La concezione del suicidio in Giappone

La massima manifestazione di autoaggressione, per un Giapponese moderno, è il suicidio, che, qualora venga messo in atto rispettando tutte le regole, è in grado, secondo le convinzioni giapponesi, di cancellare il diso­nore che ha colpito una persona, riabilitandone la me­moria. A differenza degli Americani che condannano mo­ralmente il suicidio, considerandolo una forma di resa definitiva alla disperazione e allo sconforto, i Giappo­nesi ne danno una valutazione positiva, come di un atto onorevole e ragionato, considerandolo, addirittura, in alcuni casi, come il comportamento più onorevole per poter salvaguardare il giri verso il proprio «buon no­me», Il debitore insolvente che si dà la morte il gior­no di Capodanno, il funzionario che si uccide, addos­sandosi, cosi, la responsabilità di qualche casuale inci­dente, gli amanti che pongono fine a una passione senza speranza ricorrendo a una duplice morte, il cittadino che si uccide per amor di patria, in segno di protesta contro la decisione del governo di rimandare la guerra contro la Cina, l'adolescente che cerca la morte in se­guito a un insuccesso scolastico o il soldato che si uccide per non cadere in mano al nemico, sono tutti esem­pi di come la forma più estrema di violenza venga sfo­gata contro la propria persona. Alcune fonti giapponesi sostengono che questa tendenza al suicidio è un fatto nuovo per il Giappone.
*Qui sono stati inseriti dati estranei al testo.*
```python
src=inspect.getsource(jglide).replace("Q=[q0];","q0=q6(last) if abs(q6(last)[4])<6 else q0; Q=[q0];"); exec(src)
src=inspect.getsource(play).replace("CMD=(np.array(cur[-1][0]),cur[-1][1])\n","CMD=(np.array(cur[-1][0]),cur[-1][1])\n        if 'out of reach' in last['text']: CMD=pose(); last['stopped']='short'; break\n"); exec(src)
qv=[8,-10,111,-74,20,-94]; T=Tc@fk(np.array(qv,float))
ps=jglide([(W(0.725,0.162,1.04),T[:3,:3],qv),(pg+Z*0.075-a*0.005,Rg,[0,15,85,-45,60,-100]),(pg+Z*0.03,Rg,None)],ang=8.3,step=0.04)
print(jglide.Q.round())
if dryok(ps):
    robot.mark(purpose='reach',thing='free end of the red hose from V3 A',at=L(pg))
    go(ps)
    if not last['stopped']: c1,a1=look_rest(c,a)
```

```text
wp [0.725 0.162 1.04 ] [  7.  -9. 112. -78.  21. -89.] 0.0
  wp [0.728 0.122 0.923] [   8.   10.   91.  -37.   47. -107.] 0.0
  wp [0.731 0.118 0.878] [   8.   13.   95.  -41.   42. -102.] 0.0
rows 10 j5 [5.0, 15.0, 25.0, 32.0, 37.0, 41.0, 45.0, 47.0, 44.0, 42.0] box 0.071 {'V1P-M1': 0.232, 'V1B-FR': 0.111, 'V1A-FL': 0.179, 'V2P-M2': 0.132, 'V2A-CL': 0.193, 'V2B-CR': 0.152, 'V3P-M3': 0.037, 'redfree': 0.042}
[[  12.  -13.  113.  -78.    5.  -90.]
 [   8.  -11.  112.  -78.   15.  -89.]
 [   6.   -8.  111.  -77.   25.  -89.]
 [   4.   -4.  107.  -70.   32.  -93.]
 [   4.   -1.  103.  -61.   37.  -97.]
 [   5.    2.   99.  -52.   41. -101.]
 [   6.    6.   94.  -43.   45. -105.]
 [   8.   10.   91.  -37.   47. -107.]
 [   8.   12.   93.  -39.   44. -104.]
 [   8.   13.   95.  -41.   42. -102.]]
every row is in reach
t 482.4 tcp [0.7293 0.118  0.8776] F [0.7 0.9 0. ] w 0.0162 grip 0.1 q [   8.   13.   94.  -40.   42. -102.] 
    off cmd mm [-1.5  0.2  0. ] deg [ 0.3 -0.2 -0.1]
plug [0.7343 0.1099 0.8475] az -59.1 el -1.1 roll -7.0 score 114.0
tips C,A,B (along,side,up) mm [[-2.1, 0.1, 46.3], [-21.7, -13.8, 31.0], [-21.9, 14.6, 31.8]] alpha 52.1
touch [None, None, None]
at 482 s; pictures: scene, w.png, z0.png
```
Darne una valutazione non è fa­cile e le statistiche mostrano come in questi ultimi anni ne sia stata spesso sopravvalutata la frequenza. In pro­porzione, nel corso degli ultimi cento anni, si sono avuti più suicidi in Danimarca e nella Germania pre-nazista che non in Giappone. Un fatto è comunque certo: il suicidio non dispiace ai Giapponesi, che lo praticano mettendoci lo stesso impegno con cui in America si com­mettono omicidi, traendone la stessa soddisfazione sostitutiva di un'altra impossibile da realizzare. Essi ma­nifestano una singolare preferenza verso gli atti di auto-distruzione piuttosto che verso quelli che distruggono gli altri, facendo dei primi, per dirla con Bacone, il proprio «caso flagrante», che risponde a un bisogno che non potrebbe essere soddisfatto da nessun'altra forma di comportamento.


Ruth Benedict, Il crisantemo e la spada. Modelli di cultura giapponese, Dedalo, 1968 (ed. or. ingl. 1946), pp. 184-185.